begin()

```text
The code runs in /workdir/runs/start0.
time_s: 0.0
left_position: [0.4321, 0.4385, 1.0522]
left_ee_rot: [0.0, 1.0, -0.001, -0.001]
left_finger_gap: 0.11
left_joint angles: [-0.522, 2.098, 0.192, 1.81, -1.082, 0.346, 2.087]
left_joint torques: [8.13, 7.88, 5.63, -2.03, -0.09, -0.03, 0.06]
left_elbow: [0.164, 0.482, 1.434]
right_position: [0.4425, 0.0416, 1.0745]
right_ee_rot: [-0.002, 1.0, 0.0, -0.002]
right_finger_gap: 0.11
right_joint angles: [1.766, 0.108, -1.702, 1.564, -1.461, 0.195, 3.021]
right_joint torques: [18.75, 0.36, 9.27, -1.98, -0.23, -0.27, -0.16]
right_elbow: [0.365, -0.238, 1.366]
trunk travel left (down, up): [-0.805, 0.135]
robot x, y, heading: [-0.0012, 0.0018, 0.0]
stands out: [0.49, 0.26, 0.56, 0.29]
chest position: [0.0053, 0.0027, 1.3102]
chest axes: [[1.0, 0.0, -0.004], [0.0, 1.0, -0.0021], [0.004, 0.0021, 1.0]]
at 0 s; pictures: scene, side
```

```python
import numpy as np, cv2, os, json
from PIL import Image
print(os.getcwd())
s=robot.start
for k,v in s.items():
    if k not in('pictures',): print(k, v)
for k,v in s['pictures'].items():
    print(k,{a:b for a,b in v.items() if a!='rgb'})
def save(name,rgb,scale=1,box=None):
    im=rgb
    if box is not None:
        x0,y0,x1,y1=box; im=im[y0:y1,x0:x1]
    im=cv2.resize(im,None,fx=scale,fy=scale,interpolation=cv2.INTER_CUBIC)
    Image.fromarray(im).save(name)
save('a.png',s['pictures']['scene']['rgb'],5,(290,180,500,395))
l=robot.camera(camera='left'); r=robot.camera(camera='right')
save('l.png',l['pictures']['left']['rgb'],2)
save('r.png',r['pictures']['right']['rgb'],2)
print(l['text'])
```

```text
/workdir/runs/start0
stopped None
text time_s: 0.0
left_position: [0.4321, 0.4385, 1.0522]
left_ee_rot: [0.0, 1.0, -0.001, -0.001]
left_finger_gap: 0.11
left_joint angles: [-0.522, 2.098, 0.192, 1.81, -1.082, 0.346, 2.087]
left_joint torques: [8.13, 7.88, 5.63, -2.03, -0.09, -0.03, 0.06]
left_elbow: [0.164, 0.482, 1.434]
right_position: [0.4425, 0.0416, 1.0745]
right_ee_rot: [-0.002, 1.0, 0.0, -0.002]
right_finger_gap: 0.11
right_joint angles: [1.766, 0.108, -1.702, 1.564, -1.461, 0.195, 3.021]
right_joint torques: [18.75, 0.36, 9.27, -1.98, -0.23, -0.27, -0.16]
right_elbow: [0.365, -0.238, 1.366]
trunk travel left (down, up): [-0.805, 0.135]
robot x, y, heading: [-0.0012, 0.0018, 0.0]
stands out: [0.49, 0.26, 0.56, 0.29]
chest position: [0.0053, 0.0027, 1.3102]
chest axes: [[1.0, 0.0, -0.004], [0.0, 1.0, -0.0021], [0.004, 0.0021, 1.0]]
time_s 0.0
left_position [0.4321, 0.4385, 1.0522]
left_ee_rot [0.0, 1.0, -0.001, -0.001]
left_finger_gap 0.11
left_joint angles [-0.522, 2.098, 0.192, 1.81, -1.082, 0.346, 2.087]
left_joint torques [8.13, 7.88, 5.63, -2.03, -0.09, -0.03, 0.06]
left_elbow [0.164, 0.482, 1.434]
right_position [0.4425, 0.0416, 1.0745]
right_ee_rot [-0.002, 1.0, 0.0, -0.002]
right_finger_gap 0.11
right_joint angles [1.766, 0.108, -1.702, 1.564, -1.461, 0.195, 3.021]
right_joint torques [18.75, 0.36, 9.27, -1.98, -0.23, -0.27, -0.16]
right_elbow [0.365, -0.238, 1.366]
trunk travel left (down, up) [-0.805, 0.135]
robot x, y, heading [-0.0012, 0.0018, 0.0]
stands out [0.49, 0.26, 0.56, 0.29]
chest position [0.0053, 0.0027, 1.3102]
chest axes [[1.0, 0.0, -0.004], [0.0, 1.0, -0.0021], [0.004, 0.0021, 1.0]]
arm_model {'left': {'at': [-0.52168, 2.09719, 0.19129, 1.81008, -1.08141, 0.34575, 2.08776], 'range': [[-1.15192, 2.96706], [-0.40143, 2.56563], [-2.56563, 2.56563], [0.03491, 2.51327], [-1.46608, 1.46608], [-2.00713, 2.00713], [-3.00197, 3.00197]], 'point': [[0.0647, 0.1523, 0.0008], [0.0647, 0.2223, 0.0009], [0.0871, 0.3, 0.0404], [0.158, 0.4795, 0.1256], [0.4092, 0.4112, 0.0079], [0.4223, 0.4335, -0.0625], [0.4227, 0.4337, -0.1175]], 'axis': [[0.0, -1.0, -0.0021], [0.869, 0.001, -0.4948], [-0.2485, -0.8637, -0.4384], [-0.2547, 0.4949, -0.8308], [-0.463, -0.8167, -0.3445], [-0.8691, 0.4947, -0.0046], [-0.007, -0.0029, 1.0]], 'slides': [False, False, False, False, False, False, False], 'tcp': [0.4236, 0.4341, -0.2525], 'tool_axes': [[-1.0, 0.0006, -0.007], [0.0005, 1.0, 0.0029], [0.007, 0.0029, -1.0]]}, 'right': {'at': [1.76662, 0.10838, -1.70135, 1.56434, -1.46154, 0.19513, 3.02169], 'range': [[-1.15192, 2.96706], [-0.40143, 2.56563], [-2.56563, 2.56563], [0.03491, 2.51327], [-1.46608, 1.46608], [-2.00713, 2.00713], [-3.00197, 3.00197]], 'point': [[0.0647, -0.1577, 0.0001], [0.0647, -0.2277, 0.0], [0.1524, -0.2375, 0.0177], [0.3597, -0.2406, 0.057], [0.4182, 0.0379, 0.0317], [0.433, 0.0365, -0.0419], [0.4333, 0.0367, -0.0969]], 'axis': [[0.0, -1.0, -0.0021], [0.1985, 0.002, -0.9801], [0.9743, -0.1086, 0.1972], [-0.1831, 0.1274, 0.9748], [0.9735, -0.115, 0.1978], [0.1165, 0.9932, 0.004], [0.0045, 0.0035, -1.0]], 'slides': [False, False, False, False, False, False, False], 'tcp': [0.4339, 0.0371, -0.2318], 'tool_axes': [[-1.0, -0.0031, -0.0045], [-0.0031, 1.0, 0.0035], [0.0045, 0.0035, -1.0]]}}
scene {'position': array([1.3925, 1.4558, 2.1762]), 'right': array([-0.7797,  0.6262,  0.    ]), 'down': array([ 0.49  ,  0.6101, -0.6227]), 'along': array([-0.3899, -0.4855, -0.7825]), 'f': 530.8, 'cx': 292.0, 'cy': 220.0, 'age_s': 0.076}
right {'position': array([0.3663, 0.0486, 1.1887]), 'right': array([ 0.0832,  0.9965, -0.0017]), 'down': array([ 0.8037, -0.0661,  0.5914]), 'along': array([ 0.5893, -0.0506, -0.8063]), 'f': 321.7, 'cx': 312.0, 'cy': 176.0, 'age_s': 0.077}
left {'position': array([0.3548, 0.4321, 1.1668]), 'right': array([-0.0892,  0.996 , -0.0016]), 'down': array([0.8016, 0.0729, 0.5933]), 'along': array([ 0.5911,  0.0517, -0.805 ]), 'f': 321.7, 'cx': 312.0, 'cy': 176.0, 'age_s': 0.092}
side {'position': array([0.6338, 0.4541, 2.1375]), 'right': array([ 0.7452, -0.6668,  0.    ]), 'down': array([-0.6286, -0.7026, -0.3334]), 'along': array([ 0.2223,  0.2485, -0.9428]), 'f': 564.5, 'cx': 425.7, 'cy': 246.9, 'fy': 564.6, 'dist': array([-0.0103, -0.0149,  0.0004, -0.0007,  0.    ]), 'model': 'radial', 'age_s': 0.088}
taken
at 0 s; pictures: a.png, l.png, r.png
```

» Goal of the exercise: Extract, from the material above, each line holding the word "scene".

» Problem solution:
at 0 s; pictures: scene, side
save('a.png',s['pictures']['scene']['rgb'],5,(290,180,500,395))
scene {'position': array([1.3925, 1.4558, 2.1762]), 'right': array([-0.7797,  0.6262,  0.    ]), 'down': array([ 0.49  ,  0.6101, -0.6227]), 'along': array([-0.3899, -0.4855, -0.7825]), 'f': 530.8, 'cx': 292.0, 'cy': 220.0, 'age_s': 0.076}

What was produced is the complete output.